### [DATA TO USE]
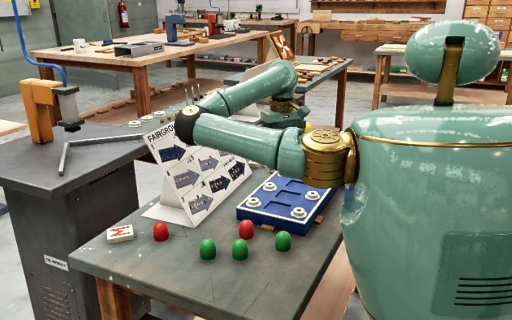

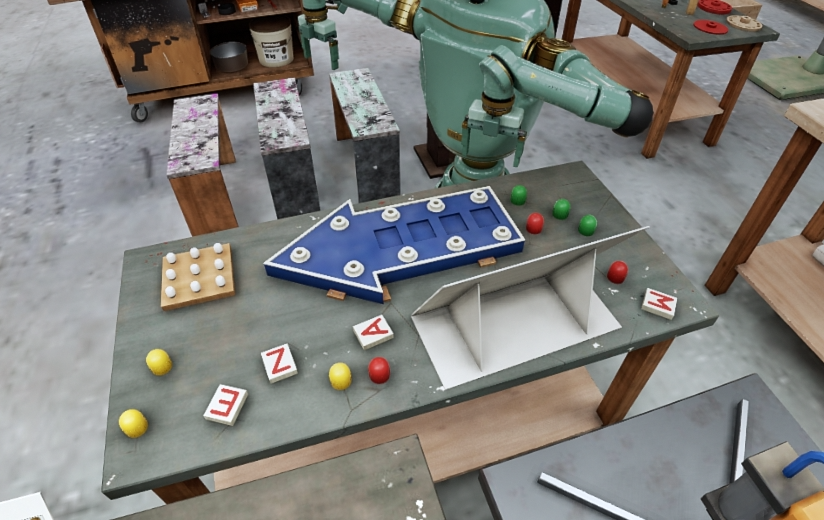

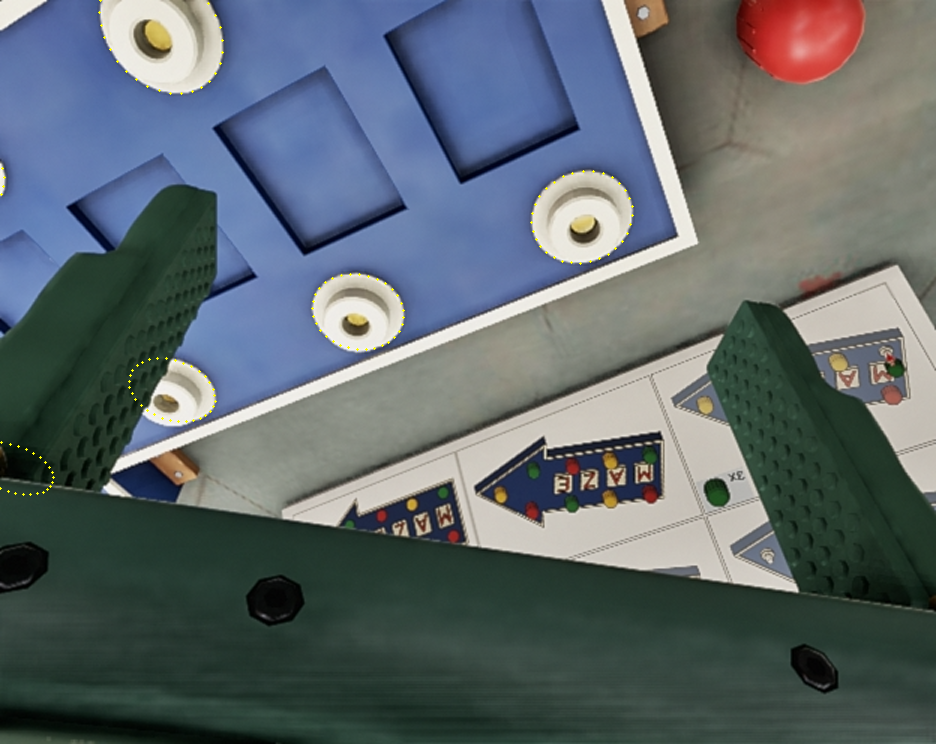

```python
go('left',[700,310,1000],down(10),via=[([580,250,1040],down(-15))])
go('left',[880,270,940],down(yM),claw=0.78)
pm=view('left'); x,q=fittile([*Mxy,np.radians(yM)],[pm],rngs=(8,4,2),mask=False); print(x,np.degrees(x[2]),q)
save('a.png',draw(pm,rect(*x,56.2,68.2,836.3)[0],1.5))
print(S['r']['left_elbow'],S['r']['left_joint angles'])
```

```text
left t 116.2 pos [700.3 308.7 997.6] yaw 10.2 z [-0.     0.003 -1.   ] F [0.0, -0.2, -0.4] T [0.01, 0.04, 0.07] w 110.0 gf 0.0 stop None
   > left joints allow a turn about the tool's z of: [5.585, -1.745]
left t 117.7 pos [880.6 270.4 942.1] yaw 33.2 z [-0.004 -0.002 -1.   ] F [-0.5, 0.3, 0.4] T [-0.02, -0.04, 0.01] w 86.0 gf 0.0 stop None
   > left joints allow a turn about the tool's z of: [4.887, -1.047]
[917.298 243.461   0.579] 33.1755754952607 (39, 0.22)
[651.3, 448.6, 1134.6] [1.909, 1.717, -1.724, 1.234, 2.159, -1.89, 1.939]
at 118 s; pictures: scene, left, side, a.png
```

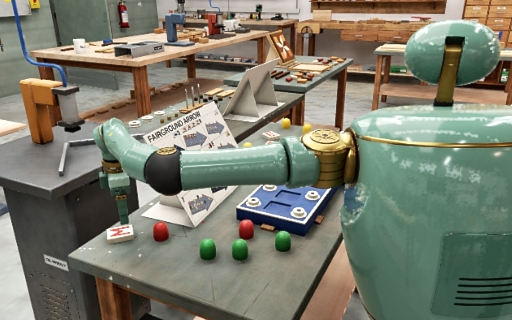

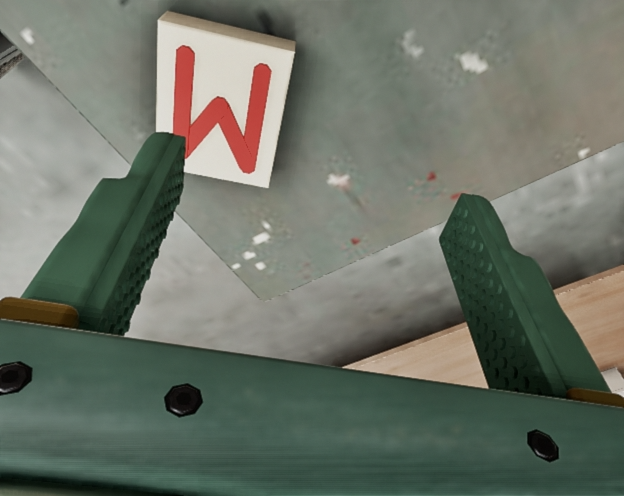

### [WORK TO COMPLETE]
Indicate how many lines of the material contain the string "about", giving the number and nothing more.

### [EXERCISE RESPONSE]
2